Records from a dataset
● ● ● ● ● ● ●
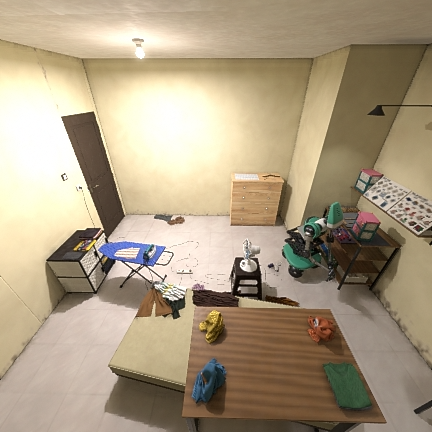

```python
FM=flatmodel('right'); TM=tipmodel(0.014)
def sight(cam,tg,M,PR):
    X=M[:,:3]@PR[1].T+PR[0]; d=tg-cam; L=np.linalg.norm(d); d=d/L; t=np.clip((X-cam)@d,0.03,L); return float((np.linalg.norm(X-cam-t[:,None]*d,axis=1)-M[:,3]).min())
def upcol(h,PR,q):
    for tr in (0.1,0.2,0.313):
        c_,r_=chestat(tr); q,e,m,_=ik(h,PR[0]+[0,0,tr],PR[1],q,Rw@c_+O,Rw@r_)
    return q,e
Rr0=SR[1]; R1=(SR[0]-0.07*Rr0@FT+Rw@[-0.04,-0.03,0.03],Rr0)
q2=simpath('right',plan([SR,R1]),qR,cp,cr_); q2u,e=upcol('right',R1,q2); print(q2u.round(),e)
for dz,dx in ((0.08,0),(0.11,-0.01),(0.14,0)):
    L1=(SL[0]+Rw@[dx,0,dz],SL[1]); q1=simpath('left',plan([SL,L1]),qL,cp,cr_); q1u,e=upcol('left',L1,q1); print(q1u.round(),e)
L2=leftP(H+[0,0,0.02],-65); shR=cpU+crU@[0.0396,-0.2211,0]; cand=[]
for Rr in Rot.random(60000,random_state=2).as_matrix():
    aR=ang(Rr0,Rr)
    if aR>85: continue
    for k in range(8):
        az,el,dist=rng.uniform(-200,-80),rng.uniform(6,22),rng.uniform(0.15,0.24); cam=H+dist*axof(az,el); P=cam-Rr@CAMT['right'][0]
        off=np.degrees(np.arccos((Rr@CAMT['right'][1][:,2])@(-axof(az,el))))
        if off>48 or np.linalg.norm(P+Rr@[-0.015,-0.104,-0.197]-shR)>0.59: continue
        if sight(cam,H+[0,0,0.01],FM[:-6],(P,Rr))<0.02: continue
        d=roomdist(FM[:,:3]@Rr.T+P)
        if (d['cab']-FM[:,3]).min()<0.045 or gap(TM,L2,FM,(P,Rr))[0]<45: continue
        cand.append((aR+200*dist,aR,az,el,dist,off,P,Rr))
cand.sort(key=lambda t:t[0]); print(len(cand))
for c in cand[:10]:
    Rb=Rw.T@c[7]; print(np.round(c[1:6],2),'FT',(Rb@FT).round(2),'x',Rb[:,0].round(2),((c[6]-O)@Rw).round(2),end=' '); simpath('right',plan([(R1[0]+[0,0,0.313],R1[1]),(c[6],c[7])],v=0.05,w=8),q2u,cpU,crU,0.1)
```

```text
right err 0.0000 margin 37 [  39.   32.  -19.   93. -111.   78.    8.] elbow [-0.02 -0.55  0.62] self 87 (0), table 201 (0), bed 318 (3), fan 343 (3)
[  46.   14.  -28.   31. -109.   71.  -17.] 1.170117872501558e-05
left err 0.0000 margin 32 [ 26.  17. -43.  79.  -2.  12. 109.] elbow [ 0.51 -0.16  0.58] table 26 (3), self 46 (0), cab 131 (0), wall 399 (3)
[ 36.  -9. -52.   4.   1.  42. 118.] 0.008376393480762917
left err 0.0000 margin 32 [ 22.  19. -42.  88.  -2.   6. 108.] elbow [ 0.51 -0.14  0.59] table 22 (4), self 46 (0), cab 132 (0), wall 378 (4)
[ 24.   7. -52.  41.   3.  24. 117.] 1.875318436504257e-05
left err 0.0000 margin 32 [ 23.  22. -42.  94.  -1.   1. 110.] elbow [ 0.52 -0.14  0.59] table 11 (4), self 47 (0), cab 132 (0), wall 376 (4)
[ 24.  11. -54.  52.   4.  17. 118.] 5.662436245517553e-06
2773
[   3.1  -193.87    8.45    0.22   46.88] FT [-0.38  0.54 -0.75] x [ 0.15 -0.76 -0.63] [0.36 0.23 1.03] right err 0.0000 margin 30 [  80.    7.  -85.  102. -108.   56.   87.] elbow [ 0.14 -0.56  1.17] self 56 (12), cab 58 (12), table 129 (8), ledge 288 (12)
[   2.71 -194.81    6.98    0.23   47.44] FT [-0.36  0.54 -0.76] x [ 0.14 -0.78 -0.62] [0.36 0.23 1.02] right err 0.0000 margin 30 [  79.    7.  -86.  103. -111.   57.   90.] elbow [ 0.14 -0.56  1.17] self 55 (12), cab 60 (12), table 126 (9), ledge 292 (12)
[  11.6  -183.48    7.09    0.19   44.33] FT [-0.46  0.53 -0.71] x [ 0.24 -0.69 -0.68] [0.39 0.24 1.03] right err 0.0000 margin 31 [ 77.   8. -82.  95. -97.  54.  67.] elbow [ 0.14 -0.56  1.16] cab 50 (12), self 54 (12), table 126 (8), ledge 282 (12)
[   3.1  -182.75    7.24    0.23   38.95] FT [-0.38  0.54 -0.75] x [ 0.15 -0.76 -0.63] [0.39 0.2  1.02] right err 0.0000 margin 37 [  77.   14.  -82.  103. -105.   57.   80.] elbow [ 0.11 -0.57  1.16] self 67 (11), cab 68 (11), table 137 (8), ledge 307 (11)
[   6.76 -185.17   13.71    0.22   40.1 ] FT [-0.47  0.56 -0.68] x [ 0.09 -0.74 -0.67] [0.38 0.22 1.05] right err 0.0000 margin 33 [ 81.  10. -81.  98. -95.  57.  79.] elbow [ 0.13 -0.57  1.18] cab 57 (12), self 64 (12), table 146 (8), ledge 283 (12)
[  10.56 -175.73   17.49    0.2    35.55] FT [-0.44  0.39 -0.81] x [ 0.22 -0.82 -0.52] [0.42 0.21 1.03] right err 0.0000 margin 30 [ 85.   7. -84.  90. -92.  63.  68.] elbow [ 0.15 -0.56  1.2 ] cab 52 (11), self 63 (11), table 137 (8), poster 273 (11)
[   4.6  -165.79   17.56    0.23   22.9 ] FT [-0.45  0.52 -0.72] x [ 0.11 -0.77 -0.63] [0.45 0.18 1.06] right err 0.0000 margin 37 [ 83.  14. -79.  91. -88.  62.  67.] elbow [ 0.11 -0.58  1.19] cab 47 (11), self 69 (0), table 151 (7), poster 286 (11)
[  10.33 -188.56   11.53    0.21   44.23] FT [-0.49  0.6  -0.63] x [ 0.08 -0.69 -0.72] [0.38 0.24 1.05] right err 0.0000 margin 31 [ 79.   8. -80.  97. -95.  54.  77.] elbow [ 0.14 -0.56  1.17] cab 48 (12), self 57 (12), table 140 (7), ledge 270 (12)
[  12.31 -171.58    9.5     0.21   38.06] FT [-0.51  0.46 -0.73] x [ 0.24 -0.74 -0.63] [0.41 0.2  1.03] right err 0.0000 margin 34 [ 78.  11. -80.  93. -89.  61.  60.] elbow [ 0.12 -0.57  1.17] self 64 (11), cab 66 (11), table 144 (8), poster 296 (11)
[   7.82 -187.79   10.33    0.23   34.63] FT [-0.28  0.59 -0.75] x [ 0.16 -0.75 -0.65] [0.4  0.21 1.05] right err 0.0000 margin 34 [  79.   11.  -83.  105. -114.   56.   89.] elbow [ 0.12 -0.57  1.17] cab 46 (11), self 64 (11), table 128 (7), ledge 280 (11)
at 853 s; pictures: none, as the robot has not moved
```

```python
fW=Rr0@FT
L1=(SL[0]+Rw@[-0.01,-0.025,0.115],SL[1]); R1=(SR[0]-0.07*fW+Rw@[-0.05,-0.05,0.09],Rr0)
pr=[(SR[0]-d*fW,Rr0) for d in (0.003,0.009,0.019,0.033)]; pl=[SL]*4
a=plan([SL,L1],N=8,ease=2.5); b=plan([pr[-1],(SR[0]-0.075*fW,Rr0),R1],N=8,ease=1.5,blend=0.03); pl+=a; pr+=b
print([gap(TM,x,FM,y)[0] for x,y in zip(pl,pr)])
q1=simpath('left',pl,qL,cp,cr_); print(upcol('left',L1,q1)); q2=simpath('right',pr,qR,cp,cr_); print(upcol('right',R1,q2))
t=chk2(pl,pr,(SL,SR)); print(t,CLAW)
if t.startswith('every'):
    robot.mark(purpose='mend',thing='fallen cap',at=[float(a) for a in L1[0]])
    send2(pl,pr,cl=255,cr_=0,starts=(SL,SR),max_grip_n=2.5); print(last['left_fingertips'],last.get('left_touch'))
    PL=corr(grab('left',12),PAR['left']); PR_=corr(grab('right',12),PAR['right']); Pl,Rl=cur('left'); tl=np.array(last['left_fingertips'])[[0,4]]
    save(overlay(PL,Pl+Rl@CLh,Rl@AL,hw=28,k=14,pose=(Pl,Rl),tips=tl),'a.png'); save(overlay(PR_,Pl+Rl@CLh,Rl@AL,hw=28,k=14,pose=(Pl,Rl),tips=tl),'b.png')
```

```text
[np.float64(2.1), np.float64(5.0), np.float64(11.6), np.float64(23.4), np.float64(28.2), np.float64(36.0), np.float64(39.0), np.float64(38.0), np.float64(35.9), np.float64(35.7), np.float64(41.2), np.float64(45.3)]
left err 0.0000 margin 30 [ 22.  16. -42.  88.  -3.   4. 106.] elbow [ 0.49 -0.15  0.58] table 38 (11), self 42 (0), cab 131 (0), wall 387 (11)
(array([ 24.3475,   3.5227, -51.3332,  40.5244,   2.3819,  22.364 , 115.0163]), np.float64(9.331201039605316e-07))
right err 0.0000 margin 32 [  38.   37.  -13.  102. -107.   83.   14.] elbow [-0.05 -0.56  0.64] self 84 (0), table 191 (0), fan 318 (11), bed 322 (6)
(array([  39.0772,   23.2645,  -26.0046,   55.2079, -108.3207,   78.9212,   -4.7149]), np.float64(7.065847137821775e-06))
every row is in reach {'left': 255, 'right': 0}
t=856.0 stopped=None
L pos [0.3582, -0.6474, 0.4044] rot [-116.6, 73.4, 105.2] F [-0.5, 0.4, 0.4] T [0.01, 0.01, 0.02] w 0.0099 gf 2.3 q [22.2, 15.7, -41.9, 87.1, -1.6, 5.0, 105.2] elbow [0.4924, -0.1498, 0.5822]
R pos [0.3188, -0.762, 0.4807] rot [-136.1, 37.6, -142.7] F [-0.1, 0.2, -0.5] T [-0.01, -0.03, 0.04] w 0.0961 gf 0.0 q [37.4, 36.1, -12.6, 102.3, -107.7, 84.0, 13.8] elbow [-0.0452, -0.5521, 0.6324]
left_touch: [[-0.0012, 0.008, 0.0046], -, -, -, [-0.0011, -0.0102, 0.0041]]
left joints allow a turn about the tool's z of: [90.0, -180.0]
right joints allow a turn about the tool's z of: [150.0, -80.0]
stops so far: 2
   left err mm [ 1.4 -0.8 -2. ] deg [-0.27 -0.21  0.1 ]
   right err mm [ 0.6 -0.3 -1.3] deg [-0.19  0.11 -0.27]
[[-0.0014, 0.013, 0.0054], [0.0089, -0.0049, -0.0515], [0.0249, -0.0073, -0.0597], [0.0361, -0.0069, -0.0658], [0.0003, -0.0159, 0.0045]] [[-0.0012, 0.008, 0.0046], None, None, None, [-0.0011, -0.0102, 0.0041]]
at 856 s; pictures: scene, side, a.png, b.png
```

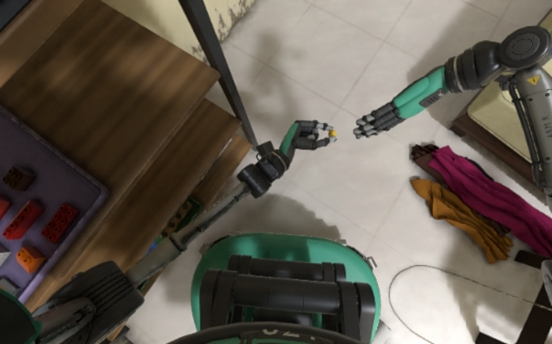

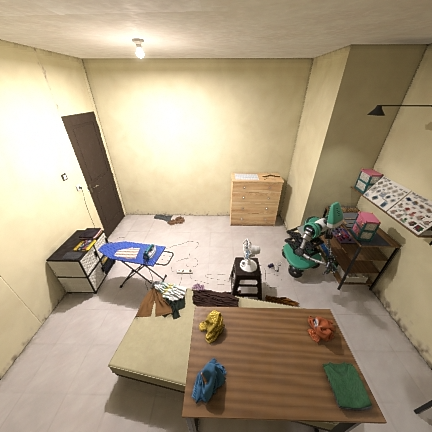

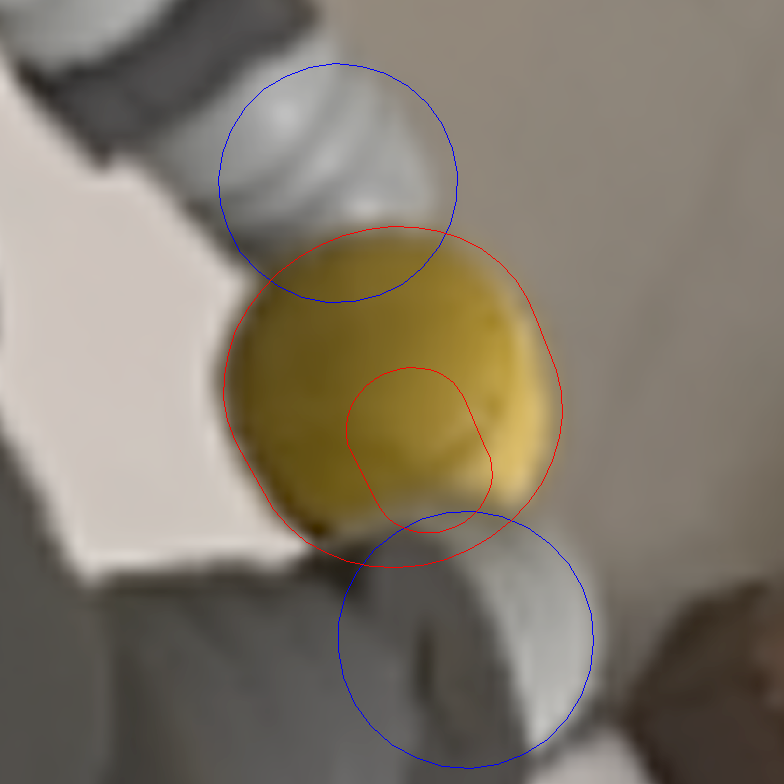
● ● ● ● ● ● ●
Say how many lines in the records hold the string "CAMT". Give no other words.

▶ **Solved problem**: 2